I concluded my speech in November by referring to a billboard on the side of a building in Newtown in Sydney which said that the greatest violation of a woman's rights is to abort her. Mr Speaker, given the information supplied by groups such as Women Hurt by Abortion, perhaps the next greatest violation of a woman's rights may well be to allow her to have an abortion without access to all the available information.

MS TUCKER: I seek leave to speak again, if I may.

Leave granted.

MS TUCKER: I would like to clarify a couple of things. Mr Humphries did seem to misunderstand what I was saying in my comments about the pictures needing to be representational in terms of the change in the sizes. I was really making a comment on just how shoddy the whole thing looks. In fact, the oldest foetus is the smallest in the pictures. It would be more useful, if you were seriously interested in education, to have the sequence of pictures of foetuses actually increasing in size. It was really just a comment on that.

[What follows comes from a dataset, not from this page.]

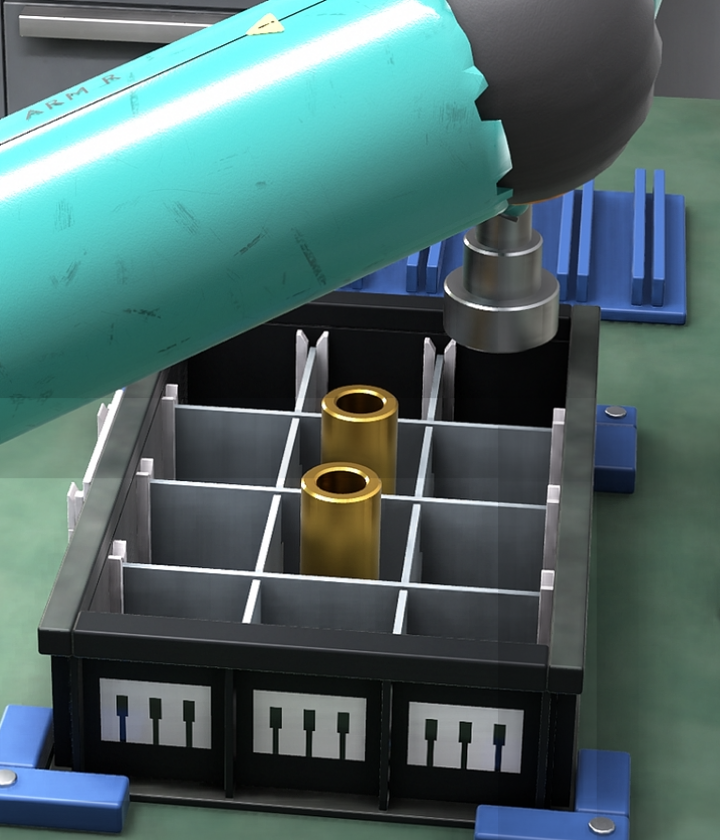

I am particularly interested in responding to the issue of the disparity in weights. Mr Humphries seemed to be saying that in this pamphlet they are regarding development as beginning on the day of fertilisation, which is usually two weeks after the start of the last menstrual period, and to be claiming that the figures we are comparing it to start on the first day. Obviously, the weight should be lighter, if anything, because in this pamphlet they are counting the beginning of development as being two weeks after the start of the last menstrual period. Mr Humphries might need to come back and give another explanation of the disparity in that matter.

The other point I would like to raise again, because I do not think it has been adequately addressed, is the statement that is being continually made that the information is just being offered. The language in the Act, as I have already said, is very inconsistent and confusing and it would be difficult for a court to interpret exactly what is required and what is adequate and appropriate, et cetera. I have been through all that.